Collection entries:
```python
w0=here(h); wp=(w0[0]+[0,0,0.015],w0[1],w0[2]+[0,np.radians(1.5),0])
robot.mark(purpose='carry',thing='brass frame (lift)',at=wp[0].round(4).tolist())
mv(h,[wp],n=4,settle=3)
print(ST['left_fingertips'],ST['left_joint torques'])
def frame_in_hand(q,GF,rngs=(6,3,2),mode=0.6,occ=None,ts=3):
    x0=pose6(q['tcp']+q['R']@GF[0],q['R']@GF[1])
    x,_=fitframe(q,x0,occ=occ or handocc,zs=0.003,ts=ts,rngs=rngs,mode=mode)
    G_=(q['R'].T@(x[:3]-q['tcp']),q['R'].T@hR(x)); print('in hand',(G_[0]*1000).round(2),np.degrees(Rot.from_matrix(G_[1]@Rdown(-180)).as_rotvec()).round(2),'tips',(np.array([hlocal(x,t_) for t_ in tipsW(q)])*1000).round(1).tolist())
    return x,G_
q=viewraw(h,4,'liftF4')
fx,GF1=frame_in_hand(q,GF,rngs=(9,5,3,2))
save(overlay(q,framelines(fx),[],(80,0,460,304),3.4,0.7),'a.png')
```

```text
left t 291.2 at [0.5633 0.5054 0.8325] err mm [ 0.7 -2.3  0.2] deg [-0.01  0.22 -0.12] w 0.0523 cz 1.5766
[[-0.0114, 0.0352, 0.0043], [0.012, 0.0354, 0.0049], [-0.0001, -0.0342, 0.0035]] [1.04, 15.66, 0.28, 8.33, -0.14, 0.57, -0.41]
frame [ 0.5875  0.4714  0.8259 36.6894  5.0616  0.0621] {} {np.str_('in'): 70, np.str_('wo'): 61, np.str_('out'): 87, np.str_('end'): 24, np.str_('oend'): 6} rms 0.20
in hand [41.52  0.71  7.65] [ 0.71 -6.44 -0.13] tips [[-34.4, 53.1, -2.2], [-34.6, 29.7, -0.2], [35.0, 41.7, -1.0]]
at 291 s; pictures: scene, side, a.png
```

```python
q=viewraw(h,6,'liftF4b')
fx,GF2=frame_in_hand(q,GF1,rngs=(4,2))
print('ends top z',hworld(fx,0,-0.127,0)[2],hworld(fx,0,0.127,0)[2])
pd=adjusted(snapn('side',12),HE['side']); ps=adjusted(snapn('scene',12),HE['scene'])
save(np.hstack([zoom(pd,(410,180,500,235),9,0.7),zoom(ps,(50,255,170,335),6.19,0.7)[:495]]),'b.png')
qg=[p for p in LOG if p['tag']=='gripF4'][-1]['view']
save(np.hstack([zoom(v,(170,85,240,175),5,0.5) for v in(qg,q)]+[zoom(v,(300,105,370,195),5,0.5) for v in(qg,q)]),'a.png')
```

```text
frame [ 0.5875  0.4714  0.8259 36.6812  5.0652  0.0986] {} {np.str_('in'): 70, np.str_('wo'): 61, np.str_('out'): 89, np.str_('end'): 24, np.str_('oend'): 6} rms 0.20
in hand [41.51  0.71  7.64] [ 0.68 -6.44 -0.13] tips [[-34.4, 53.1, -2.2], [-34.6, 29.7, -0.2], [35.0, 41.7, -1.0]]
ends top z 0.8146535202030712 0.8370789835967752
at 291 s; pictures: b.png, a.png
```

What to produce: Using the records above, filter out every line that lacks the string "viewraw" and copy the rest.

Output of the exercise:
q=viewraw(h,4,'liftF4')
q=viewraw(h,6,'liftF4b')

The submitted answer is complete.